The structure and function of the lower intestinal tract of Rhea americana were characterized to evaluate the evolutionary relationship to other struthioniform and avian species. In 5 rheas the gross anatomy and the light and transmission electron microscopy were studied in parallel to in vitro electrophysiological measurements of ion transport. The mucosa in the colon was amplified with villi, often branched, and in the coprodeum with folds. In both tissues the epithelium was a monolayer composed of columnar absorptive cells, goblet cells and mitochondria-rich cells. Colon and coprodeum appeared to produce large amounts of mucus. The proctodeal diverticulum was rich in lymphoid tissue arranged into lobuli bursales, and it was concluded that this structure is a modified bursa of Fabricius. The sparse interlobular epithelium of the diverticulum resembled that of colon and coprodeum. Baseline short circuit currents (I(SC)) averaged 114.5+/-13.8 microA/cm(2) in colon, 193.1+/-30.3 microA/cm(2) in coprodeum and 60.4+/-9.1 microA/cm(2) in the diverticulum. Amiloride sensitive Na+-transport amounted to 31, 88 and 38% of the baseline I(SC) in these three tissues, respectively. In all tissues, there was also a modest, theophylline activated chloride secretion response, and ouabain, the Na+/K+-ATPase inhibitor, abolished most of the I(SC). The transepithelial resistance (TER) of the diverticulum was much higher than the other tissues. Upon dissection, urate from ureteral urine was observed in the lower third of the colon and to a lesser extent in the proctodeal diverticulum, indicating retrograde peristalsis of the urine. Thus, unlike the ostrich, there is no sphincter separating colon and coprodeum. On the other hand, a thick mucus layer was seen overlying the mucosa in both colon and coprodeum, as in the ostrich. This may help to prevent osmotic water loss, despite the presence of hyperosmotic urine (up to 800 mOsm) in the lower intestine. Both morphological and electrophysiological data from the rhea support the hypothesis that the rhea lower intestine contributes to post-renal modification of ureteral urine and to the regulation of osmotic balance, as also seen in domestic fowl and other avian species. The proctodeal diverticulum functions mainly as an immune organ, with only limited transport capability.

Transport characteristics and morphology of the colon and coprodeum in two wild birds of different habitats, the rock ptarmigan (Lagopus mutus) and the common murre (Uria aalge)

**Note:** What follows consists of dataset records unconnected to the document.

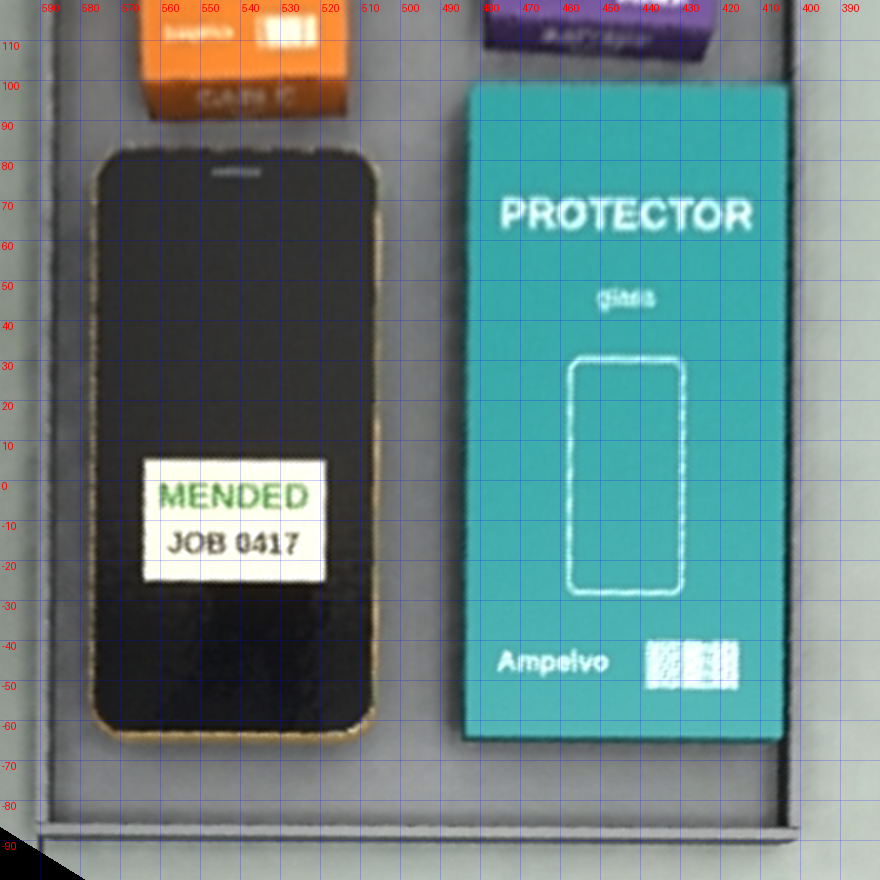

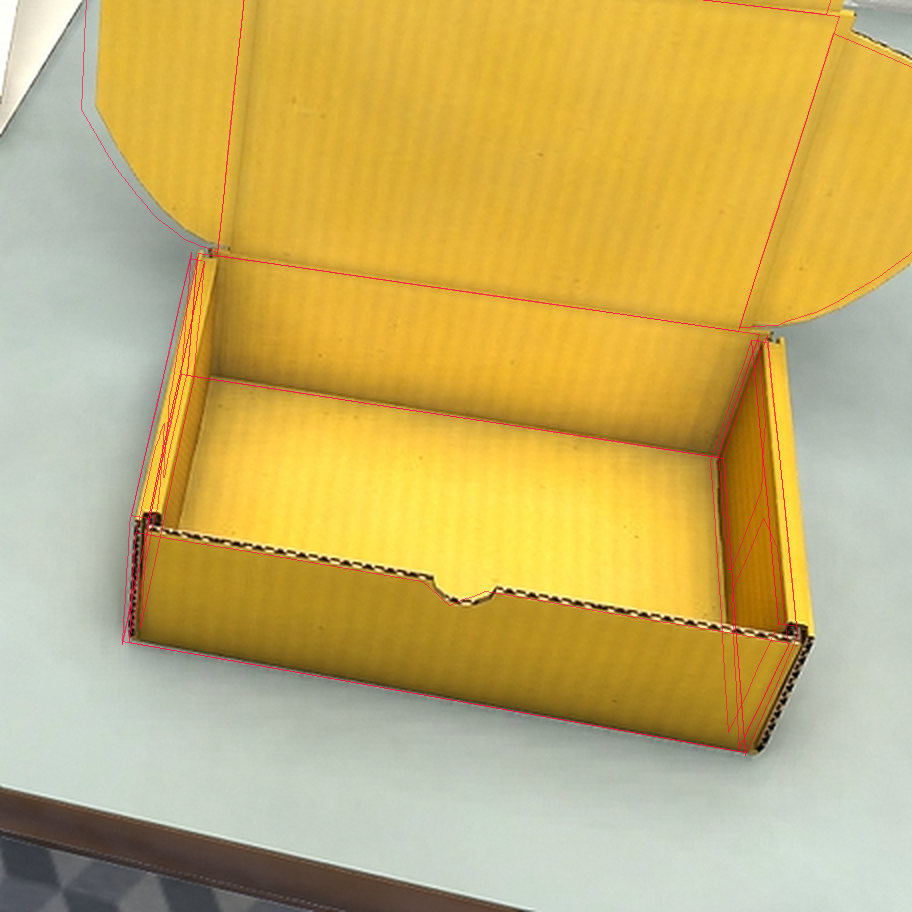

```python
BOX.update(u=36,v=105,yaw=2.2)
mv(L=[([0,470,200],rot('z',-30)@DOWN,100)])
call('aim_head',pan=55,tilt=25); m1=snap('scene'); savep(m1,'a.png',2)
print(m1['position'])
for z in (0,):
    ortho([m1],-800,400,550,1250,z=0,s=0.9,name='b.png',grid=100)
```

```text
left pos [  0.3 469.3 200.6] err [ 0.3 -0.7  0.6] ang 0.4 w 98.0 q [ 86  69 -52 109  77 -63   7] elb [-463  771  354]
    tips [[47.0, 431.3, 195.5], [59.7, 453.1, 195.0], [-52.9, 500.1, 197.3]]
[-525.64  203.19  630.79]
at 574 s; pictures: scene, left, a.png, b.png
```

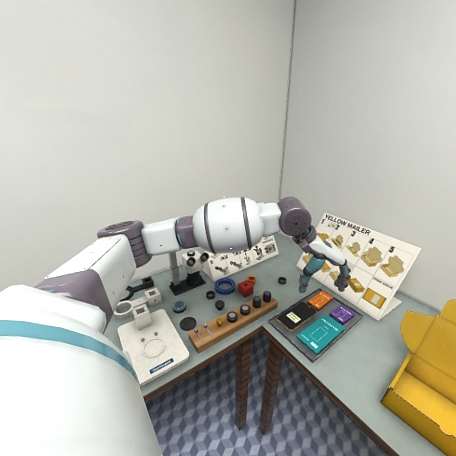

Dietary salt intake in domestic fowl affects epithelial transport and morphology of the lower intestine (colon and coprodeum). This study investigated lower intestinal morphology and transport activity in two wild bird species with natural diets containing either low or high salt. Tissues from rock ptarmigan (Lagopus mutus) and common murres (Uria aalge) were sampled for histology and electrophysiological analyses. The ptarmigan exists on a low salt diet, while the murre lives on a high protein and high salt diet. The ptarmigan colon and coprodeum had villi/folds and crypts and the epithelium contained absorptive epithelial cells, mitochondria-rich cells and goblet cells. The colon had significant amiloride-inhibitable Isc, 5-15 μA/cm(2), with no glucose-stimulated Isc, and no significant phloridzin inhibition. The coprodeum also had high amiloride-inhibitable Isc. This transport pattern corresponded to that of chickens on low-salt diets. However, the ptarmigan colon also had a significant lysine/leucine-stimulated Isc of 3±1.0 μA/cm(2). The short U. aalge colon was similar to that of ptarmigans, but with no villi. It demonstrated a significant lysine/leucine-stimulated Isc (11±3.5 μA/cm(2)) with no amiloride-inhibitable Isc, similar to the high-salt chicken colon, but with no Na(+)-glucose cotransport. The murre coprodeum was inert to all substances and showed high resistance (1000 Ω·cm(2)), with a multilayered squamous epithelium. Despite some variations possibly associated with dietary protein intake, we conclude that natural high and low salt diets in different avian species are associated with different lower intestinal transport patterns, providing for post-renal adjustments in ion and water excretion.